Intel Improves Retirement Plan – Demonstrates Strong Corporate Governance

intelbenefits

In a January 16, 2014 blogpost Parish & Company produced an analysis that suggested Intel should make a few significant changes to one of its key benefits, the retirement plan.   This was followed up with a specific recommendation to top management. Here is a link to the analysis:

The analysis included recommending that hedge fund investment be made “optional,”  rather than mandatory,  in Intel’s profit sharing plans managed by the company.   As reported in a August 30,2014 opinion column in the Oregonian by Brent Hunsberger, “Intel’s fund oversight committee decided to allow employees the option of moving company contributions into low-cost index funds beginning in January.”

See article here:  Intel Pension Plan Update

Parish & Company has theorized that many hedge and private equity funds are nothing more than tax deduction pyramid schemes, given that they receive most of their funding from  tax exempt pensions, both public and private, and endowments and are using creative accounting to move unusable tax deductions belonging to these tax exempt investors to themselves.

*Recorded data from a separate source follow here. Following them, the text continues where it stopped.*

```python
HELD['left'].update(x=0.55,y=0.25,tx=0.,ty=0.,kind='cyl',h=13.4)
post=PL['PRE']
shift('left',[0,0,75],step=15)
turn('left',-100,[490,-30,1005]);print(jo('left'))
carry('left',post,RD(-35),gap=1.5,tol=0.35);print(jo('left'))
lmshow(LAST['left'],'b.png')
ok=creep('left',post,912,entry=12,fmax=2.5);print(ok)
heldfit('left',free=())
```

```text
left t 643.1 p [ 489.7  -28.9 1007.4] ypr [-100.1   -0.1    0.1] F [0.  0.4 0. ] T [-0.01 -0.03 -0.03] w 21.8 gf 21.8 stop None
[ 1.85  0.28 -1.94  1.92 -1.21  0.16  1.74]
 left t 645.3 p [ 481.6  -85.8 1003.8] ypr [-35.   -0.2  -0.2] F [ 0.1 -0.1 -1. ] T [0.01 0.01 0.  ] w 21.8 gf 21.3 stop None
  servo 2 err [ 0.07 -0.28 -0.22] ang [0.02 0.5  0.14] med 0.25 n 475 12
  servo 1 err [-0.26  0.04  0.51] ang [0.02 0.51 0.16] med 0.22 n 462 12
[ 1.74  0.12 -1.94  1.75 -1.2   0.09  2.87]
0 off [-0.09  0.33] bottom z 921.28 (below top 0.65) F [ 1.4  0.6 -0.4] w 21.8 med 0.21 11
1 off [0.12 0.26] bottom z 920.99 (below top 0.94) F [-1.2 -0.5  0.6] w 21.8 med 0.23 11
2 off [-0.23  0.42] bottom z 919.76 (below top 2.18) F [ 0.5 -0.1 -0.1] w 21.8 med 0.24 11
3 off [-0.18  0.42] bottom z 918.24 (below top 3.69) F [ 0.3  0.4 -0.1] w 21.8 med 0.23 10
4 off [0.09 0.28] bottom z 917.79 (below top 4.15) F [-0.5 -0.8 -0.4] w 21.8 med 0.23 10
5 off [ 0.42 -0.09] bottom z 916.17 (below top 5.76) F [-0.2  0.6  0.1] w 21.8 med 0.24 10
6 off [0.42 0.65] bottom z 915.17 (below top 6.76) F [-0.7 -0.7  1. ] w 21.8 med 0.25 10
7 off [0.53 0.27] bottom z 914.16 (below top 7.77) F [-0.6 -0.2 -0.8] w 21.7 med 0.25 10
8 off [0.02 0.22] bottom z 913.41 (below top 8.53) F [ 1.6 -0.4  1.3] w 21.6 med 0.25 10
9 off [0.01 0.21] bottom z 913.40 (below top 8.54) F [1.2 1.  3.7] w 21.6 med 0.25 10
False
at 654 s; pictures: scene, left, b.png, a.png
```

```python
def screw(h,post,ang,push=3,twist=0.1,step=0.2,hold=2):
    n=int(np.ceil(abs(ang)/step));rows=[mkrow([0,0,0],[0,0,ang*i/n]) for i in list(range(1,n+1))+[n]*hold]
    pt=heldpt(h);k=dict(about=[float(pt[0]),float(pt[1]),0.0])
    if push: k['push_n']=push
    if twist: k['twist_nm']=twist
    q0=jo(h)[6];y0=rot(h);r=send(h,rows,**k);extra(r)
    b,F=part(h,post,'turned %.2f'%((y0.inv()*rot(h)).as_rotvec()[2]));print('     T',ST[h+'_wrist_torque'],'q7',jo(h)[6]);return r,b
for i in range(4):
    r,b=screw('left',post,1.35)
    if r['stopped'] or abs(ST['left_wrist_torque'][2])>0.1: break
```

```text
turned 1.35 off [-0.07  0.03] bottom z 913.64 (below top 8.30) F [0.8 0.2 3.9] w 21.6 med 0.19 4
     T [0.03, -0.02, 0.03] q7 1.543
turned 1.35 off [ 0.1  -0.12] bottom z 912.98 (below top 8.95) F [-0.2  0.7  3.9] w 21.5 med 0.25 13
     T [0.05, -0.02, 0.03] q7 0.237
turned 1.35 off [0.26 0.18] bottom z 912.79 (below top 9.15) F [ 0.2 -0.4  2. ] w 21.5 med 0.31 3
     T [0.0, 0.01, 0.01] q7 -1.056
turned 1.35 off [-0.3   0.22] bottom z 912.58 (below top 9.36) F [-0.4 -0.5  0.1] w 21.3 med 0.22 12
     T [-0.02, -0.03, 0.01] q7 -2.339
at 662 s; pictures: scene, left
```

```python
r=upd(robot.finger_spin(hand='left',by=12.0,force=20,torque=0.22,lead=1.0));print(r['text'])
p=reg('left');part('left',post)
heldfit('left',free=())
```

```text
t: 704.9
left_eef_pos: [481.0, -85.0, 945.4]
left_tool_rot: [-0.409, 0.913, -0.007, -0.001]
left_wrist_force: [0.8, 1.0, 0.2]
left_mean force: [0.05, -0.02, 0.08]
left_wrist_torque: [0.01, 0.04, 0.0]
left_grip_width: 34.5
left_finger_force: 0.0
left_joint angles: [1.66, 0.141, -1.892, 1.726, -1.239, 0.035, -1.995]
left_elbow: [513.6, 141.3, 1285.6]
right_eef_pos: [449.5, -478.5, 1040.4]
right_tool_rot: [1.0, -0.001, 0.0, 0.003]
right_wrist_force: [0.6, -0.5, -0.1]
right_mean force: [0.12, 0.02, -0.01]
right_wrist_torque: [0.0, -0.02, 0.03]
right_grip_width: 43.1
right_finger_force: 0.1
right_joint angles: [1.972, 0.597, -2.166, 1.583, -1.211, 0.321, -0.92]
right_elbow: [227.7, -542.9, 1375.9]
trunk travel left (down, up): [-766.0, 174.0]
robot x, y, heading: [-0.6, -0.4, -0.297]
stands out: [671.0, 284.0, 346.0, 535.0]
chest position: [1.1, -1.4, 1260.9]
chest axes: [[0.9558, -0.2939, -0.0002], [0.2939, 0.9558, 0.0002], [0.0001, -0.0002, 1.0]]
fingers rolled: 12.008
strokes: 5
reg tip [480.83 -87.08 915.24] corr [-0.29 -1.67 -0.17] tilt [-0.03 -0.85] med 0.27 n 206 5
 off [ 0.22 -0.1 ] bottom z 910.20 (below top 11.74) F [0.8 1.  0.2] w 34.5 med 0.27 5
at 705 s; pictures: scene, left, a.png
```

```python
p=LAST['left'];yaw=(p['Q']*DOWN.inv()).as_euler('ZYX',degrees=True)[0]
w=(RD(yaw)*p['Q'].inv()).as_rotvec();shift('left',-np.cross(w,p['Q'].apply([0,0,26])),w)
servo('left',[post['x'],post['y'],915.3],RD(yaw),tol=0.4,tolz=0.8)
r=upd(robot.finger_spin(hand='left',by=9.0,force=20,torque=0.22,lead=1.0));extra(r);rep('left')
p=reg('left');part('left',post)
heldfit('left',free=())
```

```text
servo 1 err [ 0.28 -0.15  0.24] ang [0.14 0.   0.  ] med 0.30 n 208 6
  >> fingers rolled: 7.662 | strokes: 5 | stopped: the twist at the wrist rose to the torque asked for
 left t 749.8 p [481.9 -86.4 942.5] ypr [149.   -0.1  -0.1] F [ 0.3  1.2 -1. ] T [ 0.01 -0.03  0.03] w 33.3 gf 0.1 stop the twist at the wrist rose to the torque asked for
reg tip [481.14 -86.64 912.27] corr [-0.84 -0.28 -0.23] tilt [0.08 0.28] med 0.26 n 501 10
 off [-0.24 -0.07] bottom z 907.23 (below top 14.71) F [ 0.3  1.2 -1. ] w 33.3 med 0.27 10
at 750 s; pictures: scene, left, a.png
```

Investors should be particularly concerned about interaction with hedge and private equity firms because such firms are structured as partnerships and although the partnership structure is very flexible and ideal in many cases, once tax exempt investors are introduced, especially if such investors often account for more than 90 percent of a funds assets, the possibility of particularly creative accounting increases.

It is notably how dramatically superior Intel’s corporate governance system is to most leading corporations.  When an idea makes sense, whether generated internally or externally, they act.